El Tribunal Constitucional declara que “la discusión sobre si el decreto de declaración del estado de alarma supone o no, de facto, y por derivación de la limitación de la libertad deambulatoria del artículo 19 de la Constitución, una limitación excesiva o incluso una suspensión del derecho de manifestación no puede ser abordada, ni siquiera a efectos dialécticos en este momento procesal, ni siquiera en este recurso de amparo”. Dicho de otro modo, y como aviso a navegantes, para resolver este recurso de amparo la Sala no ha elevado al Pleno una autocuestión de inconstitucionalidad porque considere que el Decreto del estado de alarma aplicado lesione derechos fundamentales o libertades públicas.
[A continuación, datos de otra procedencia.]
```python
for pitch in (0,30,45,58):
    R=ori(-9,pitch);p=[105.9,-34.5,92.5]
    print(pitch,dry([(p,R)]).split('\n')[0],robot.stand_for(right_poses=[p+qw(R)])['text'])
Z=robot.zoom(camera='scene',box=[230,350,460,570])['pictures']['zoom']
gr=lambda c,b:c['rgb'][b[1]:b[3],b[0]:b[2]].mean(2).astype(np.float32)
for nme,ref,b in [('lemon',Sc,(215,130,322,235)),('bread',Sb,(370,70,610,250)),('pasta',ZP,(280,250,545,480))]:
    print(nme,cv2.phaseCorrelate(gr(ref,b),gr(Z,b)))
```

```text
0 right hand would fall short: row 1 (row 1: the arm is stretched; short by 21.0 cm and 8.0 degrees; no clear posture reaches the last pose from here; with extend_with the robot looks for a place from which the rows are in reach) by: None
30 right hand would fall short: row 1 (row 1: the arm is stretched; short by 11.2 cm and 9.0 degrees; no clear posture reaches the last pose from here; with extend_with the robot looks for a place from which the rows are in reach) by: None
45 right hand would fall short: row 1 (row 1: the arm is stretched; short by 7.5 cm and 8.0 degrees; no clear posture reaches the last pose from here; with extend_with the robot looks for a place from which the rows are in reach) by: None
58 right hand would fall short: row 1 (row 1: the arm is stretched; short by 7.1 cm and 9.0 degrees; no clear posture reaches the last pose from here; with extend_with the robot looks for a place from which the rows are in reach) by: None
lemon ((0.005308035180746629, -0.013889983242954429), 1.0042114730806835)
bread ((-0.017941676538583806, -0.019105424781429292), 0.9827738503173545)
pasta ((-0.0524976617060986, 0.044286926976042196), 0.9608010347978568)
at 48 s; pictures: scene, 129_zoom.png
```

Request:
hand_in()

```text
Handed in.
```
Para concluir, conviene recordar que en un Estado de Derecho, incluso en momentos de excepción, quienes ejercen el poder (en este caso, el Gobierno) están sujetos al control inexcusable del Parlamento y de los tribunales de Justicia. “Quienes como consecuencia de la aplicación de los actos y disposiciones adoptadas durante la vigencia de estos estados sufran, de forma directa, o en su persona, derechos o bienes, daños o perjuicios por actos que no les sean imputables, tendrán derecho a ser indemnizados de acuerdo con lo dispuesto en las leyes”.